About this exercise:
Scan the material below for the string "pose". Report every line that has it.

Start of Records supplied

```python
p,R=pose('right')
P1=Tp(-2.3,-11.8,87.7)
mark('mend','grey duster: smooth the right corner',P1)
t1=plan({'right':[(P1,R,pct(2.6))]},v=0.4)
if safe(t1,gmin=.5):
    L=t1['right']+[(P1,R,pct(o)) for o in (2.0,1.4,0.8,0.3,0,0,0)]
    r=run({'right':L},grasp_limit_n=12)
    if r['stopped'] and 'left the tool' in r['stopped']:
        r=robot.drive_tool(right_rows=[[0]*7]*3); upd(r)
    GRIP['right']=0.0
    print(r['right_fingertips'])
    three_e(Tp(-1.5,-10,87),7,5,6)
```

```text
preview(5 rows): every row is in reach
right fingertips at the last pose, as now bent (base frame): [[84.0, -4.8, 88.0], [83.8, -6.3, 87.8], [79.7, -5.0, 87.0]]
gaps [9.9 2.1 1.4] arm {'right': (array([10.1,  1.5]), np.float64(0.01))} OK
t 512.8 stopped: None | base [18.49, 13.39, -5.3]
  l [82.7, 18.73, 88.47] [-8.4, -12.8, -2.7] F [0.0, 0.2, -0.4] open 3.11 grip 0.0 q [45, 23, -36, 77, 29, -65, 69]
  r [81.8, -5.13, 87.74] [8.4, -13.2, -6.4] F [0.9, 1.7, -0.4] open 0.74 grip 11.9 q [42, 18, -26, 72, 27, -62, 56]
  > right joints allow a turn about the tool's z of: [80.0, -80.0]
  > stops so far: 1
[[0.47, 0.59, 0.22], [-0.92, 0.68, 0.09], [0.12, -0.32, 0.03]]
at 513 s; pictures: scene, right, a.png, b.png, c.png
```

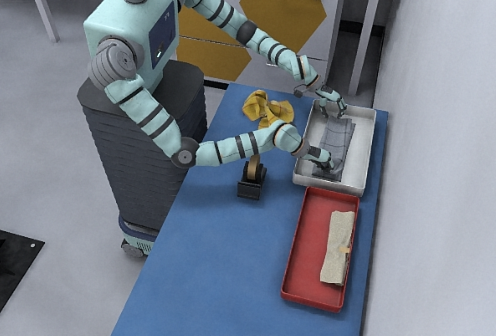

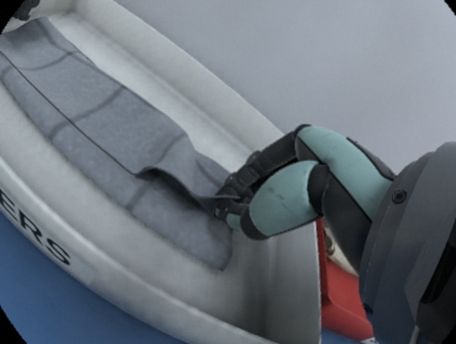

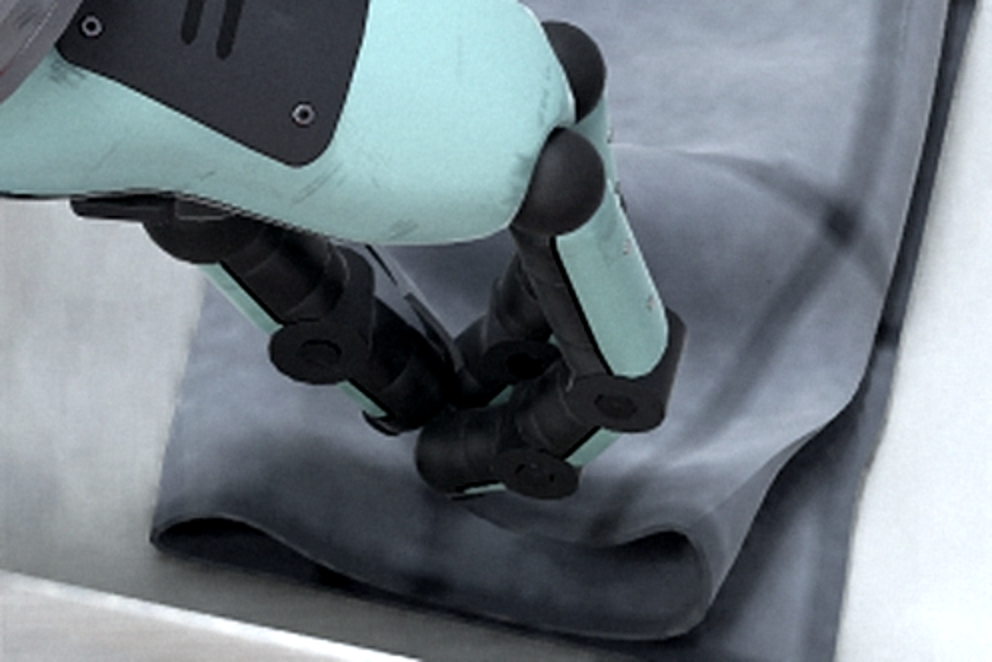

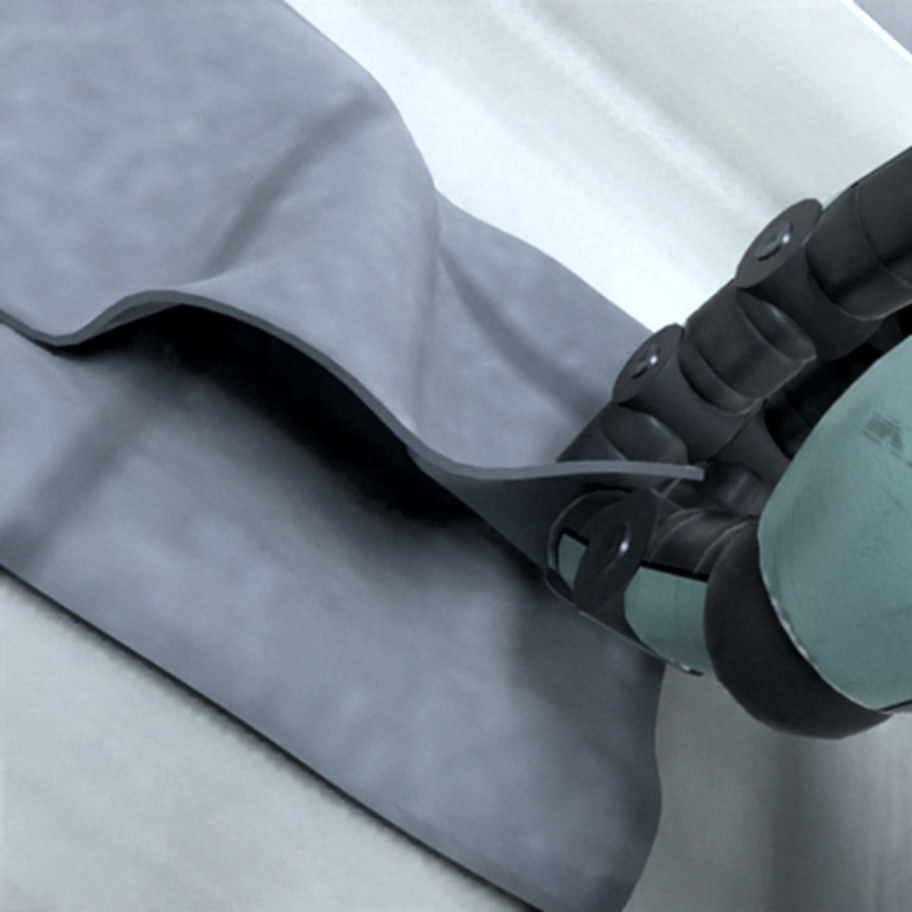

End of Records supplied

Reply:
p,R=pose('right')
right fingertips at the last pose, as now bent (base frame): [[84.0, -4.8, 88.0], [83.8, -6.3, 87.8], [79.7, -5.0, 87.0]]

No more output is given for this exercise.